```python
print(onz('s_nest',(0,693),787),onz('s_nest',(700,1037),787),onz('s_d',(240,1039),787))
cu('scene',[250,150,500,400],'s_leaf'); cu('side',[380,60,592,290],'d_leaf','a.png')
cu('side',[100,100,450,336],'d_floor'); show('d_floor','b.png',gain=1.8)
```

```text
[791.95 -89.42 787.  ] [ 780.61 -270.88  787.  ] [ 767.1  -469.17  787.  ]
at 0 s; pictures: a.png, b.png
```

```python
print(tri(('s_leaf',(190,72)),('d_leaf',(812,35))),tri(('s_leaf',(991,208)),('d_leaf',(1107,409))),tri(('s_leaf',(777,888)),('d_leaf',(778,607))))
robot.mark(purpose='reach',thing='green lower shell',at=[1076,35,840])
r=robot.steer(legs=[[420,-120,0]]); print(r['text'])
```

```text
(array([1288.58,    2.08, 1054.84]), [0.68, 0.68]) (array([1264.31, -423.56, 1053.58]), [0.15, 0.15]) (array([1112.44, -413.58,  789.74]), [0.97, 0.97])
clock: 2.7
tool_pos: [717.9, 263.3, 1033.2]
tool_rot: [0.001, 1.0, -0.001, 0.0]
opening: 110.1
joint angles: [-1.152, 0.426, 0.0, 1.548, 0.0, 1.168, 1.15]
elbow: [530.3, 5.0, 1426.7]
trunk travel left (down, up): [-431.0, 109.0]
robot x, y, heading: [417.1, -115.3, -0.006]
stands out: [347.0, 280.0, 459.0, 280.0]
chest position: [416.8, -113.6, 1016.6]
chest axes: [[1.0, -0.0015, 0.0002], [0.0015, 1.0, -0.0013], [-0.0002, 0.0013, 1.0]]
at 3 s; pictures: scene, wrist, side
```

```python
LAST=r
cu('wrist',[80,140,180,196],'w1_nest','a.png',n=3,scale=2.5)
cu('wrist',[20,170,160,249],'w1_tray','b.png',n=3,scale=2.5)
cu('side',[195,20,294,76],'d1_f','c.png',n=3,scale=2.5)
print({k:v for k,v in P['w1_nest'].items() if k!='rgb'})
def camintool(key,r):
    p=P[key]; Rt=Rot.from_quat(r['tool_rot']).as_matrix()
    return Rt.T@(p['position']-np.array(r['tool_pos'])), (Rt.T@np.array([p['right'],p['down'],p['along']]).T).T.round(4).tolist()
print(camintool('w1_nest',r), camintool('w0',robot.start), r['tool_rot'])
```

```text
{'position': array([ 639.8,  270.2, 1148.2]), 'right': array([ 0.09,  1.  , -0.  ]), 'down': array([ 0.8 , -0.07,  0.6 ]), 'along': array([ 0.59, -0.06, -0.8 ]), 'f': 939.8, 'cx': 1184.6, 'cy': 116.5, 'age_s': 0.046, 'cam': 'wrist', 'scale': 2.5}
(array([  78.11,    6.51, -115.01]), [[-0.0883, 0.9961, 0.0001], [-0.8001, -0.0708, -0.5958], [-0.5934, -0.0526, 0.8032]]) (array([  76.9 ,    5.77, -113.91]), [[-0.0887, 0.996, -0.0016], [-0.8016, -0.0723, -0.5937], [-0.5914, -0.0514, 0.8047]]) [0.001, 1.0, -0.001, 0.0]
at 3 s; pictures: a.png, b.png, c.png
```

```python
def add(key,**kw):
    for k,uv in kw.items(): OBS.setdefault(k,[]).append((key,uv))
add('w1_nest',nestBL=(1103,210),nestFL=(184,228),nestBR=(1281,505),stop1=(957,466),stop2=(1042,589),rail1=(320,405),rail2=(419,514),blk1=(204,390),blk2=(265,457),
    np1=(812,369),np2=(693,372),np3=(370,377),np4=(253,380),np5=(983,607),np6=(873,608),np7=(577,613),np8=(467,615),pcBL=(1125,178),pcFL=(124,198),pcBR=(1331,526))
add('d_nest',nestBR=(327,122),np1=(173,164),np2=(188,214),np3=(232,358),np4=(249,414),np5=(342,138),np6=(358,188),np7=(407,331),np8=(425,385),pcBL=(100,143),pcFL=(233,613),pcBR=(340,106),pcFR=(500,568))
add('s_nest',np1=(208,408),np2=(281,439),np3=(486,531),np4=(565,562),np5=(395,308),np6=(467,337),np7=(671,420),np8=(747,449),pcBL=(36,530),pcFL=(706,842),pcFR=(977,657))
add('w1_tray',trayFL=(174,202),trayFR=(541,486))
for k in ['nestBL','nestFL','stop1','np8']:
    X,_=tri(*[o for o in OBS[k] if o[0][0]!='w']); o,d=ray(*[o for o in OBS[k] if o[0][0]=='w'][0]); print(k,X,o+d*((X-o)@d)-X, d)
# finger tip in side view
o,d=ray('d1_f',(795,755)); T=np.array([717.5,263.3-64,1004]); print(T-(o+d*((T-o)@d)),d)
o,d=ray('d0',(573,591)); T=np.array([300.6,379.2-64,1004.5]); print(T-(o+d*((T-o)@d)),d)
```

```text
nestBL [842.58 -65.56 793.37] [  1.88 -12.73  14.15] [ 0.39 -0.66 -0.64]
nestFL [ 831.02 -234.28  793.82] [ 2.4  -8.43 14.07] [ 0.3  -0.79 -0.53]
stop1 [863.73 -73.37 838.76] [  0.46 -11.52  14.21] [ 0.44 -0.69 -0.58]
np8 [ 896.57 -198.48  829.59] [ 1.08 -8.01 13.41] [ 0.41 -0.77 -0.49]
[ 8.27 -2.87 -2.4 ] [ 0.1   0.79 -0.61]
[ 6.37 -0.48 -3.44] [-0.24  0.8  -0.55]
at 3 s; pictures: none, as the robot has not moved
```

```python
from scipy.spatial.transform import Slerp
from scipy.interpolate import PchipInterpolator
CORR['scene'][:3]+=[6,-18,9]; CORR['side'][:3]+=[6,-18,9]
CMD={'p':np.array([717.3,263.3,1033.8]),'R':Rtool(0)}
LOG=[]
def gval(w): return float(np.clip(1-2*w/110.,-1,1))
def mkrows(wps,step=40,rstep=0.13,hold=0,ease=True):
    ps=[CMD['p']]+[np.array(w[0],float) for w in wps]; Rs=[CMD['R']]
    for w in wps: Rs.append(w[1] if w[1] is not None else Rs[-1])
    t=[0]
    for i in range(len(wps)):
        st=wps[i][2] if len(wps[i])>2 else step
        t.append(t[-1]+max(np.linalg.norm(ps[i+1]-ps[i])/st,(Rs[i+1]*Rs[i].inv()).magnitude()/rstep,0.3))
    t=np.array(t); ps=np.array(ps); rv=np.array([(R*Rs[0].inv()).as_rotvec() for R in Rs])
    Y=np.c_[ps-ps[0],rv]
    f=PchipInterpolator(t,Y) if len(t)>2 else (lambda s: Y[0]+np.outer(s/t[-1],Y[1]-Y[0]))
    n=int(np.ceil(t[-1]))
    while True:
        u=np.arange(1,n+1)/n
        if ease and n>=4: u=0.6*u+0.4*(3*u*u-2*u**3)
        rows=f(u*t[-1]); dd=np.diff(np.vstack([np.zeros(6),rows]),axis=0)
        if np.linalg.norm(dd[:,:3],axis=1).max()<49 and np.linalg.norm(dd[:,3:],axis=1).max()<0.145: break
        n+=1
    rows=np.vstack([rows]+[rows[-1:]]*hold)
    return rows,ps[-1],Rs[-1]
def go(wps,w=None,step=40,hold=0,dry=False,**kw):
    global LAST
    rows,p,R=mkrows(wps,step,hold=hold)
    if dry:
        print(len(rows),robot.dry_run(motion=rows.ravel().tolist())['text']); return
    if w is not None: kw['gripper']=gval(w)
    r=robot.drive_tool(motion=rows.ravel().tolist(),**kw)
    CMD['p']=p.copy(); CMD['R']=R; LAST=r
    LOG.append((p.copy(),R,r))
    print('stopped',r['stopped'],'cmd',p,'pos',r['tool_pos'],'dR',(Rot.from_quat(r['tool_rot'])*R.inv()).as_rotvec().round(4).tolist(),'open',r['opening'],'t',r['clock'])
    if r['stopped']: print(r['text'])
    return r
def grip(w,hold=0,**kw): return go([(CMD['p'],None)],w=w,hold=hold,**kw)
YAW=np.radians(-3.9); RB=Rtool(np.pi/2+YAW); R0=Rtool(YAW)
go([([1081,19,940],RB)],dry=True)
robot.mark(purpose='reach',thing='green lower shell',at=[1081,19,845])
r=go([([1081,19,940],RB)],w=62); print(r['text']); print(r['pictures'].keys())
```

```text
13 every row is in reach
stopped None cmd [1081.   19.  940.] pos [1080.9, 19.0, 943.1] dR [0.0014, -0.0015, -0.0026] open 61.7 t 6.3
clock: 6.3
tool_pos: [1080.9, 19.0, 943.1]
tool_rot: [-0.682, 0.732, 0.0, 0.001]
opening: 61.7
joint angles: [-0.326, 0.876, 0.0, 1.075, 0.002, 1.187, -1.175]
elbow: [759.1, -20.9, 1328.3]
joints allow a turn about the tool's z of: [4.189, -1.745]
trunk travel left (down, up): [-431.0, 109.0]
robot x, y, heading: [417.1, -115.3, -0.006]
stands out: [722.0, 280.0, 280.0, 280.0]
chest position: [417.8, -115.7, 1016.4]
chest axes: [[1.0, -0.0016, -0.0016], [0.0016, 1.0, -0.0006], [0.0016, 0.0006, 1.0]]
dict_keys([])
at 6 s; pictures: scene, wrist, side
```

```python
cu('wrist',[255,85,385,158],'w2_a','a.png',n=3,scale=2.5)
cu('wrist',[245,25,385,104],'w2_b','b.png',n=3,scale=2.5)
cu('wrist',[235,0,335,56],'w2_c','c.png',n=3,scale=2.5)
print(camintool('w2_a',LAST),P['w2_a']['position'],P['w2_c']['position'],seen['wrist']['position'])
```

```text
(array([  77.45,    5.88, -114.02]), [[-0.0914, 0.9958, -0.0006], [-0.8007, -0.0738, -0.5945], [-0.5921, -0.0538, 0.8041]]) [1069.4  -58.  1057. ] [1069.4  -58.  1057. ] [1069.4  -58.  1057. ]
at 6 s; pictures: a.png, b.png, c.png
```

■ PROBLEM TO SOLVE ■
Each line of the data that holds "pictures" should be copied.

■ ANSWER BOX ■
at 0 s; pictures: a.png, b.png
at 3 s; pictures: scene, wrist, side
at 3 s; pictures: a.png, b.png, c.png
at 3 s; pictures: none, as the robot has not moved
r=go([([1081,19,940],RB)],w=62); print(r['text']); print(r['pictures'].keys())
at 6 s; pictures: scene, wrist, side
at 6 s; pictures: a.png, b.png, c.png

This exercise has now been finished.